James, however felt the need to express gratitude. I found no words to reply to
him, and after holding his gaze for a few seconds, decided none were needed.
I had been home for a few days, when my father decided that the family should
travel to New Philadelphia. His stated purpose was to purchase needed supplies,
but I suspected he wanted to tell people of my return, and express a father's
pride in his son's wartime exploits. The family, including James and Caleb,
crowded into a wagon drawn, reluctantly I suspect, by the same horse we used
for plowing, and arrived in town two hours after dawn.
Caleb and James seemed nervous. I restrained myself from asking why, because I
feared that I knew the answer already, and did not want my suspicions
confirmed. The family dispersed to find diversion and conduct their business,
while my father took me in tow as he sought out his friends at The Gray House,
one of New Philadelphia's taverns. I had known most of these men before I left,
but I was boy then, and that was how they had treated me. Now I was man among
equals but, as we drank and talked, I could not help but notice that my father
had not asked James or Caleb to join us. This made me somewhat uncomfortable,
and I quietly excused myself from the gathering.
After walking Front Street for a time, and feeling strangely out of place, I
saw Caleb surrounded by three young men I didn't recognize. They were taunting
him with various slurs about his color and I heard one of them tell him that:
"Even if the slaves have been freed, you darkies still should know your
place!" Had I a musket; I would have killed the miserable lout on the
spot. But, lacking a musket, I pushed my way through the bullies and stood
beside Caleb. "Leave before you get hurt," I said, looking the
largest of the three in the eye. The calm of the battlefield came over me. It
was an odd sort calm that first found me in my third battle. Fear and
apprehension vanished. They were replaced by cold calculation and a
well-moderated range. It was the way I felt before I killed.

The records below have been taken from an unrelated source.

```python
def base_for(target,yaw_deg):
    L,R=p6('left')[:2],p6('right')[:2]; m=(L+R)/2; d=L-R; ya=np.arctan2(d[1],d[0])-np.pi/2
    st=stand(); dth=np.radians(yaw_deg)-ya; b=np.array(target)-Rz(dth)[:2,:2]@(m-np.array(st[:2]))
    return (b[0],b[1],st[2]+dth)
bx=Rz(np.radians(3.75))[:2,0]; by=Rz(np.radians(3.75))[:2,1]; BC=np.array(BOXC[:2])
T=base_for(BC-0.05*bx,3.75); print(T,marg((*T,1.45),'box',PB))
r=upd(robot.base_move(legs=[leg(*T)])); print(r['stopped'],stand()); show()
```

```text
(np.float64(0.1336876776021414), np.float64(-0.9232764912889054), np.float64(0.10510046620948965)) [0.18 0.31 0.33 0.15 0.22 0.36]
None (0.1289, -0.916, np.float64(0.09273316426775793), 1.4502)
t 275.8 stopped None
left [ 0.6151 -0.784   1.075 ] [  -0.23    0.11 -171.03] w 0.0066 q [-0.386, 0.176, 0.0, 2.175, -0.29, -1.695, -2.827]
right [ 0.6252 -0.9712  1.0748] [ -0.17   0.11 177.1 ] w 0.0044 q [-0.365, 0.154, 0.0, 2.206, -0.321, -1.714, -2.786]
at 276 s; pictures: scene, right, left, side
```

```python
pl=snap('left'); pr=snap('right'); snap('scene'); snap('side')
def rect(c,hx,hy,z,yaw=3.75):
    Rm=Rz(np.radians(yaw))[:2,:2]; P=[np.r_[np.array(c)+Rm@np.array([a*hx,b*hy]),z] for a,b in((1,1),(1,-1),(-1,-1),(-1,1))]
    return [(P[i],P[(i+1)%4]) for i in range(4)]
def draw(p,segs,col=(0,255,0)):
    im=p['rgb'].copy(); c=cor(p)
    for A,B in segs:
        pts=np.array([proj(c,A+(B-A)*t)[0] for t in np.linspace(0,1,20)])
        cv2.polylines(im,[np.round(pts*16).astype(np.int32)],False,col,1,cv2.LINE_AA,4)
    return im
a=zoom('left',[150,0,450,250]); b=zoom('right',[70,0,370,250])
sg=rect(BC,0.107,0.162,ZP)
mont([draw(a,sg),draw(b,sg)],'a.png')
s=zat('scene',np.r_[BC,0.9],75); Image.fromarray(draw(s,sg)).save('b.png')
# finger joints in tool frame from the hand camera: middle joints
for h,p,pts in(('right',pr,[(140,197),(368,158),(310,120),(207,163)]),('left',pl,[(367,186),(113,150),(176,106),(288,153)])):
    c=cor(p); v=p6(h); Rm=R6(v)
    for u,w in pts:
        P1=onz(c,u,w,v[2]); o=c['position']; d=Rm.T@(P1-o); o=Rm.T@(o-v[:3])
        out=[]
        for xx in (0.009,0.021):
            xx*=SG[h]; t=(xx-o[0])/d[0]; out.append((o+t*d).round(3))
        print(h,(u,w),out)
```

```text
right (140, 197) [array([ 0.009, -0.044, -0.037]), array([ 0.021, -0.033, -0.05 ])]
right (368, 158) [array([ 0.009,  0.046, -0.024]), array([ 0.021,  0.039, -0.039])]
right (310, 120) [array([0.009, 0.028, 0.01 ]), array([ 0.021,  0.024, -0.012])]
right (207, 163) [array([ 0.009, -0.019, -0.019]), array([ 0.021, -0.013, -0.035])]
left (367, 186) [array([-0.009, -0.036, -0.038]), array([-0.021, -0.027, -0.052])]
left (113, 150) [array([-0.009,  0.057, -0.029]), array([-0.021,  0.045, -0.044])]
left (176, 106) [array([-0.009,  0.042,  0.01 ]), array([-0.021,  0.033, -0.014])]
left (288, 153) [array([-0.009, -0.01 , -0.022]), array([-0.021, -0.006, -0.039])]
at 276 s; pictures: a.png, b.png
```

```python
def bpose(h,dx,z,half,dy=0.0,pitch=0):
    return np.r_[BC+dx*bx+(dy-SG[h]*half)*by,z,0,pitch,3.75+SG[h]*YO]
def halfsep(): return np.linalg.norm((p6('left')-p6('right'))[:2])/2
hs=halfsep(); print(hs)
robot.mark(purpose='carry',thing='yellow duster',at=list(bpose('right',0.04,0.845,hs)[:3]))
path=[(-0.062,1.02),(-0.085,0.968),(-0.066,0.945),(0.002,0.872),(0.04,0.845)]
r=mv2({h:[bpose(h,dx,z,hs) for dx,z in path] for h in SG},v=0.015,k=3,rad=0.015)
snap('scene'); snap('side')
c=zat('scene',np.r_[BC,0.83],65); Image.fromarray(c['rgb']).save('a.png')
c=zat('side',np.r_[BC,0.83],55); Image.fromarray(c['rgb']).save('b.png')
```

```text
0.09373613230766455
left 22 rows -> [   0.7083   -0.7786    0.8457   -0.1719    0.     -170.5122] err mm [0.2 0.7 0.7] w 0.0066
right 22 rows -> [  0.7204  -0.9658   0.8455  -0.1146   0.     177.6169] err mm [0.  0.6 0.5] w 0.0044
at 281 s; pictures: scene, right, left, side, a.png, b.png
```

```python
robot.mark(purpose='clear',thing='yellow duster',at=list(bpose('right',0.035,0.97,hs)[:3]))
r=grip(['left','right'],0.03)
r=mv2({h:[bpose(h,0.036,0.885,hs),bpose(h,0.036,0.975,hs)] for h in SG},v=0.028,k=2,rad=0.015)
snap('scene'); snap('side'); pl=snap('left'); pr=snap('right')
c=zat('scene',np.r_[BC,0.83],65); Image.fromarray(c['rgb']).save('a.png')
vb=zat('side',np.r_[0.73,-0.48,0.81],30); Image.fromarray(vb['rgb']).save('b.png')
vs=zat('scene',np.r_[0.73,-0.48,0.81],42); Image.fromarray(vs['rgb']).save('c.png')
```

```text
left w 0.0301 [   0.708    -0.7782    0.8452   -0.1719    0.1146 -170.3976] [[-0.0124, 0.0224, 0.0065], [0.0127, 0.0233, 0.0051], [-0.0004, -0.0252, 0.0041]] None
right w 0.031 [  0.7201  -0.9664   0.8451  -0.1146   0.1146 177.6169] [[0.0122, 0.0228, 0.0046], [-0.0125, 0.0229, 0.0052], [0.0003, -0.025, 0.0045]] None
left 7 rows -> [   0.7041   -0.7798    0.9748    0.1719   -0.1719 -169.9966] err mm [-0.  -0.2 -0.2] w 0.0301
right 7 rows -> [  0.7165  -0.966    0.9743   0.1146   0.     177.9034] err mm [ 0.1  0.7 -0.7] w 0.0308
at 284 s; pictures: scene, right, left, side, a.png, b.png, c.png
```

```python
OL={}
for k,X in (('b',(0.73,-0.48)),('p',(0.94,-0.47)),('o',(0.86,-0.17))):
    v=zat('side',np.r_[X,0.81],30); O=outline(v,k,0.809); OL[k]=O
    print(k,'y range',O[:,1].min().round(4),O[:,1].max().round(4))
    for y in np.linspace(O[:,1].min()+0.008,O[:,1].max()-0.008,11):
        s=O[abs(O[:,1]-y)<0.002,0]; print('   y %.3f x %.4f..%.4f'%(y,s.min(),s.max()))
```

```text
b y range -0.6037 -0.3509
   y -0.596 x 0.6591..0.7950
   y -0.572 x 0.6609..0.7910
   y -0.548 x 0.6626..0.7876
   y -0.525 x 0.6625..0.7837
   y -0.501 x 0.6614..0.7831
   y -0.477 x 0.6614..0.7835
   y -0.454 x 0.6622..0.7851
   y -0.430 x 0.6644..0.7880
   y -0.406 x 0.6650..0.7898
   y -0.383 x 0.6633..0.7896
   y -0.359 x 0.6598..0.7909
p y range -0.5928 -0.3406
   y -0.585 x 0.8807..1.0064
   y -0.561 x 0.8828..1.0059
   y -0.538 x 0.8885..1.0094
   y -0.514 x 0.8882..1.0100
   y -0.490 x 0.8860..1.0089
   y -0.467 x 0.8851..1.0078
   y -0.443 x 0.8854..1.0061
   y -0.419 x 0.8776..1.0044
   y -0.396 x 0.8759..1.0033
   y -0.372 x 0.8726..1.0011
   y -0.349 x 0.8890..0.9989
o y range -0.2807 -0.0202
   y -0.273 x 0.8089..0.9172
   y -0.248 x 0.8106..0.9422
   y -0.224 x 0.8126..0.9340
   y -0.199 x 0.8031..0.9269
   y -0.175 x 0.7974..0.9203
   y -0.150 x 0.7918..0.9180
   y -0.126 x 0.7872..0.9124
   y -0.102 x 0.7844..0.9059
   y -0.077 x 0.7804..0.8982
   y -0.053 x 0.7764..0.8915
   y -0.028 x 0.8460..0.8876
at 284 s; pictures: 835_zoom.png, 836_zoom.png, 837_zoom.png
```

I had seen this type of spineless bully before. Having avoided fighting on
either side in the war, where an opponent might offer resistance, they
contented themselves on causing misery to those who could not, or would not,
resist. I was prepared to do battle on Caleb's behalf, but took no action to
provoke the bullies. I had faced some of the bravest fighting-men in the world
while fighting the Confederacy, and these three cowards did not impress me. I
stood my ground and, as I knew they would, they lost what little heart they may
have had and skulked away.
Caleb wouldn't look at me. I don't know weather it was out of shame because he
hadn't fought the bullies, or if he was simply overcome by fear, but he would
not meet my gaze. It was at that moment when I felt a deep sense of
hopelessness. The death and pain of the war seemed, at that moment, to have
been for naught. Caleb, who was a free man, and who was like a brother to me,
was still enslaved by fear. He wore no chains and he never had, but as he stood
in front of me that day, I could see chains upon him. I knew then that no
earthly force; no bayonet, no mini-ball, no cannon or saber had freed, or could
free, anyone of any color from bondage. Freedom is a thing of the mind, heart,
and soul. The war was an unfortunate but necessary first step, but I realized
then that I, and people like myself, still had much work to do before no black
person, white person or person of any race was chained by fear. The guns are
silent, the dead buried, and blood washed away, but the struggle against fear
would continue, perhaps for eternity.